Question

q2 the table gives the height, measured to the nearest meter of 300 trees
height (m) | 2 | 3 | 4 | 5 | 6 | 7 | 8 | 9
no. of tree (x) | 14 | 21 | 42 | 83 | 118 | 12 | 7 | 3
(a) calculate the mean distribution correct to the nearest meter.
(b) if a tree is chosen at random, find the probability that it is at least 6m tall.

Explanation:

Part (a)

Step 1: Recall the formula for the mean of a frequency distribution

The formula for the mean (\(\bar{x}\)) of a frequency distribution is \(\bar{x}=\frac{\sum_{i = 1}^{n}f_{i}x_{i}}{\sum_{i=1}^{n}f_{i}}\), where \(x_{i}\) is the value of the variable and \(f_{i}\) is the corresponding frequency.

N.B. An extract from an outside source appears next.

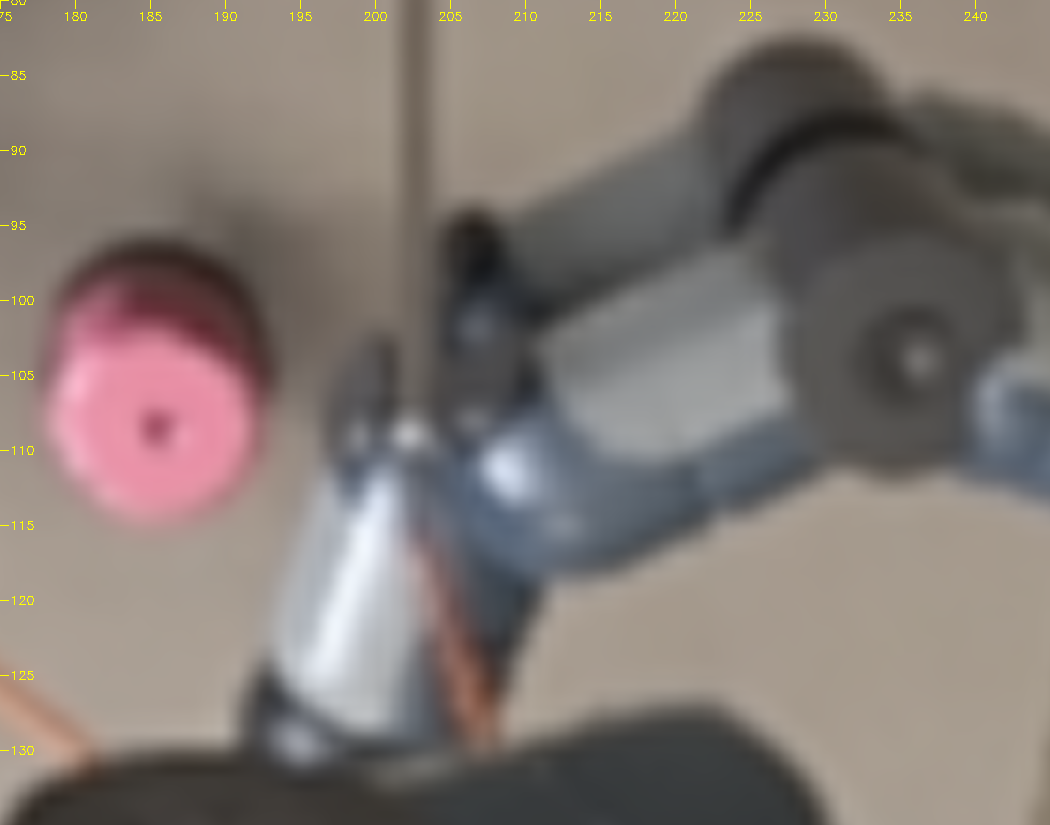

Step 2: Create a table to calculate \(f_{i}x_{i}\)

Height (\(x_{i}\))	Number of trees (\(f_{i}\))	\(f_{i}x_{i}\)
3	21	\(21\times3 = 63\)
4	42	\(42\times4 = 168\)
5	83	\(83\times5 = 415\)
6	118	\(118\times6 = 708\)
7	12	\(12\times7 = 84\)
8	7	\(7\times8 = 56\)
9	3	\(3\times9 = 27\)

Step 3: Calculate \(\sum f_{i}\) and \(\sum f_{i}x_{i}\)

First, calculate \(\sum f_{i}\):
\(\sum f_{i}=14 + 21+42 + 83+118+12+7+3\)
\(=14+21 = 35\); \(35 + 42=77\); \(77+83 = 160\); \(160+118 = 278\); \(278+12 = 290\); \(290+7 = 297\); \(297 + 3=300\)

Next, calculate \(\sum f_{i}x_{i}\):
\(\sum f_{i}x_{i}=28+63 + 168+415+708+84+56+27\)
\(28+63 = 91\); \(91+168 = 259\); \(259+415 = 674\); \(674+708 = 1382\); \(1382+84 = 1466\); \(1466+56 = 1522\); \(1522+27 = 1549\)

Step 4: Calculate the mean

Using the formula \(\bar{x}=\frac{\sum f_{i}x_{i}}{\sum f_{i}}\), we substitute \(\sum f_{i}=300\) and \(\sum f_{i}x_{i}=1549\)
\(\bar{x}=\frac{1549}{300}\approx5.163\)
Rounding to the nearest meter, \(\bar{x}\approx5\)

Part (b)

Step 1: Recall the formula for probability

The probability \(P\) of an event is given by \(P=\frac{\text{Number of favorable outcomes}}{\text{Total number of outcomes}}\)

Step 2: Determine the number of favorable outcomes

We want the probability that a tree is at least 6m tall. "At least 6m" means the height is 6m, 7m, 8m, or 9m.
The number of trees with height 6m is 118, with 7m is 12, with 8m is 7, and with 9m is 3.
So the number of favorable outcomes \(=118 + 12+7 + 3\)
\(118+12 = 130\); \(130+7 = 137\); \(137+3 = 140\)

Step 3: Calculate the probability

The total number of trees is 300 (since \(\sum f_{i}=300\))
So the probability \(P=\frac{140}{300}=\frac{7}{15}\approx0.467\)

Answer:

s:
(a) The mean height is \(\boxed{5}\) meters.

(b) The probability is \(\boxed{\frac{7}{15}}\) (or approximately \(0.47\)).